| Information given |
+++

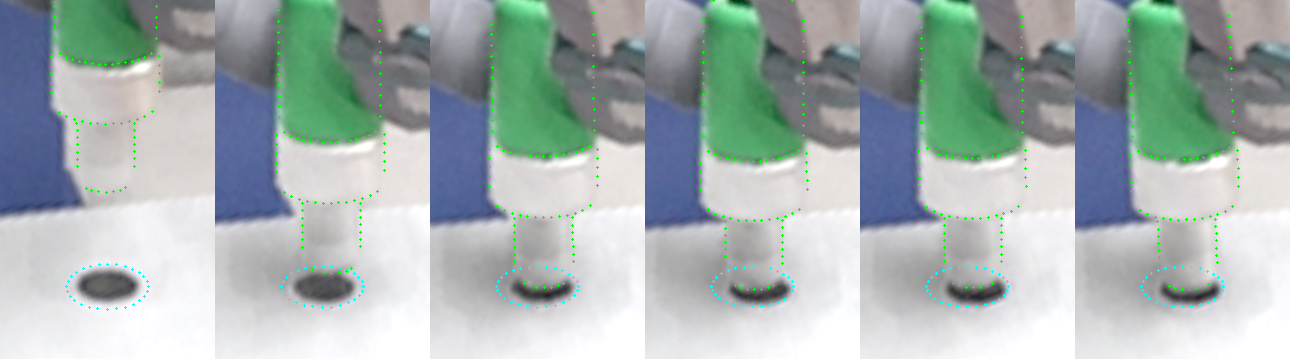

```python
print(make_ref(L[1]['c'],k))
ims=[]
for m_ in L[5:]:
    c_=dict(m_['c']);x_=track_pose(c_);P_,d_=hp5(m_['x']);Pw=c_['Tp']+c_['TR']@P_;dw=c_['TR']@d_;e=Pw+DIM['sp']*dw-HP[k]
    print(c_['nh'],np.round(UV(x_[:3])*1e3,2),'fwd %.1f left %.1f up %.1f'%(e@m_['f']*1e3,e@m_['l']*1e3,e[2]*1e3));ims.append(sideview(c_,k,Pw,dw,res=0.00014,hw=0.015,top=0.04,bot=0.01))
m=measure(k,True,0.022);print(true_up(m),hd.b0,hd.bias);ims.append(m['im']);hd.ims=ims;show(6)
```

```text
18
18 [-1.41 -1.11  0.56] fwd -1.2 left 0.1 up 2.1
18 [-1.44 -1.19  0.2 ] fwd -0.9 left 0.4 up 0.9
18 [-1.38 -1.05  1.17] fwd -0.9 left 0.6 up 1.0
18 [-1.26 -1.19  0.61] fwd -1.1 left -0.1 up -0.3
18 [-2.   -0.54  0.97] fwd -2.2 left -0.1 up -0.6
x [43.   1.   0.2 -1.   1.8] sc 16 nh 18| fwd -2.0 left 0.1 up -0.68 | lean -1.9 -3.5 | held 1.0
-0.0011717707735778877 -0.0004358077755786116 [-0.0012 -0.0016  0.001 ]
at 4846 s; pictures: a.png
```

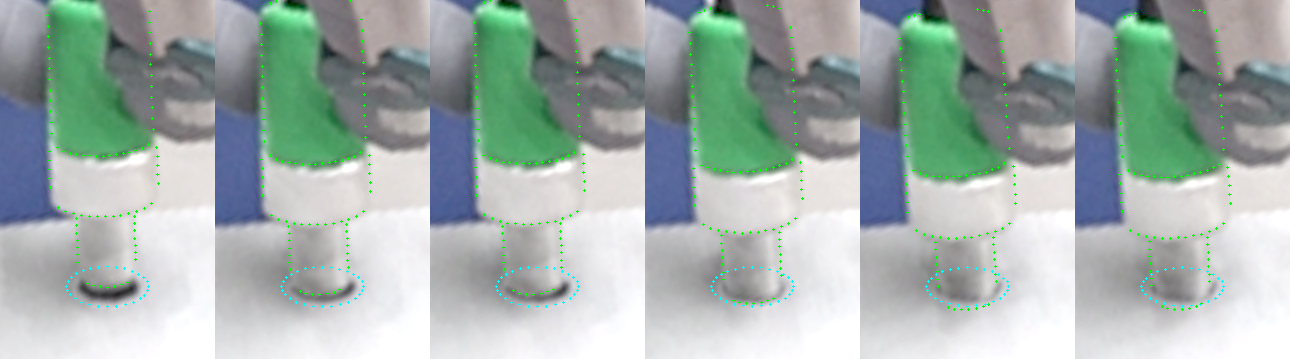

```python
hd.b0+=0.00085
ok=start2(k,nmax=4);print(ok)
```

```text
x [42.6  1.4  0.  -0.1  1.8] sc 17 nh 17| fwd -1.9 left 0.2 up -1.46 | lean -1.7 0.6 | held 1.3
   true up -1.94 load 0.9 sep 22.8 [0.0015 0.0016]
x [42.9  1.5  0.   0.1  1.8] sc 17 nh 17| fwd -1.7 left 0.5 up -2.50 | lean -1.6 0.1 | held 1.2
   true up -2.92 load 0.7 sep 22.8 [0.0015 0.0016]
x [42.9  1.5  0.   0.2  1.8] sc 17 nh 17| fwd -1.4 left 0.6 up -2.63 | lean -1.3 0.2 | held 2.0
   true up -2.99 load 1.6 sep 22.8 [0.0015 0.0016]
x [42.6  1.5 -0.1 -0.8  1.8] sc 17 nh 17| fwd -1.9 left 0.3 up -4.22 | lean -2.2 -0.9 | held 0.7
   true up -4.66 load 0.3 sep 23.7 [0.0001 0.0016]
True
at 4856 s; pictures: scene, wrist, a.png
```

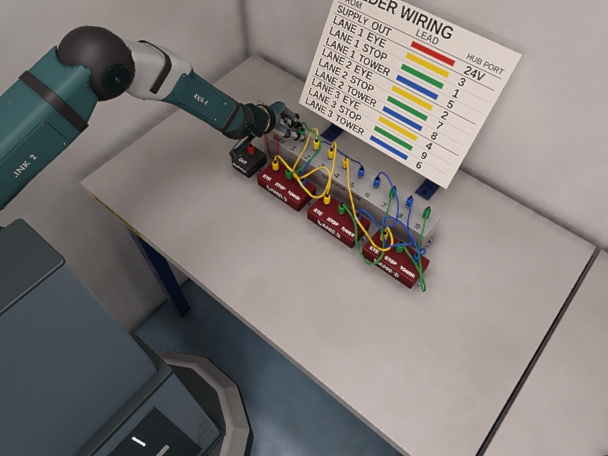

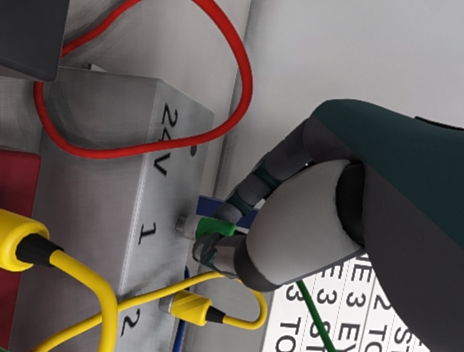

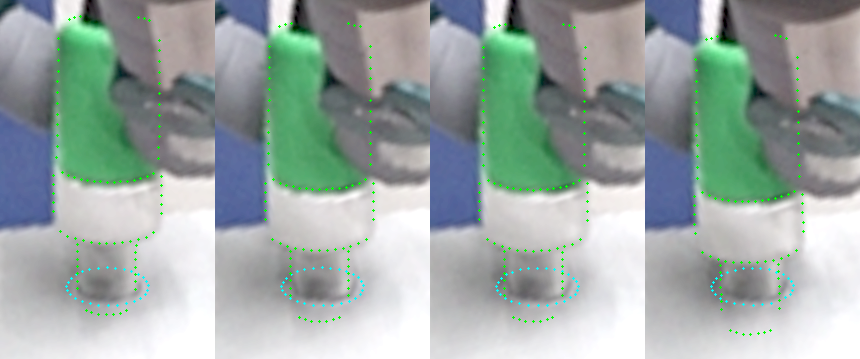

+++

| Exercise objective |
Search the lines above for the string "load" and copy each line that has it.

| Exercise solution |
   true up -1.94 load 0.9 sep 22.8 [0.0015 0.0016]
   true up -2.92 load 0.7 sep 22.8 [0.0015 0.0016]
   true up -2.99 load 1.6 sep 22.8 [0.0015 0.0016]
   true up -4.66 load 0.3 sep 23.7 [0.0001 0.0016]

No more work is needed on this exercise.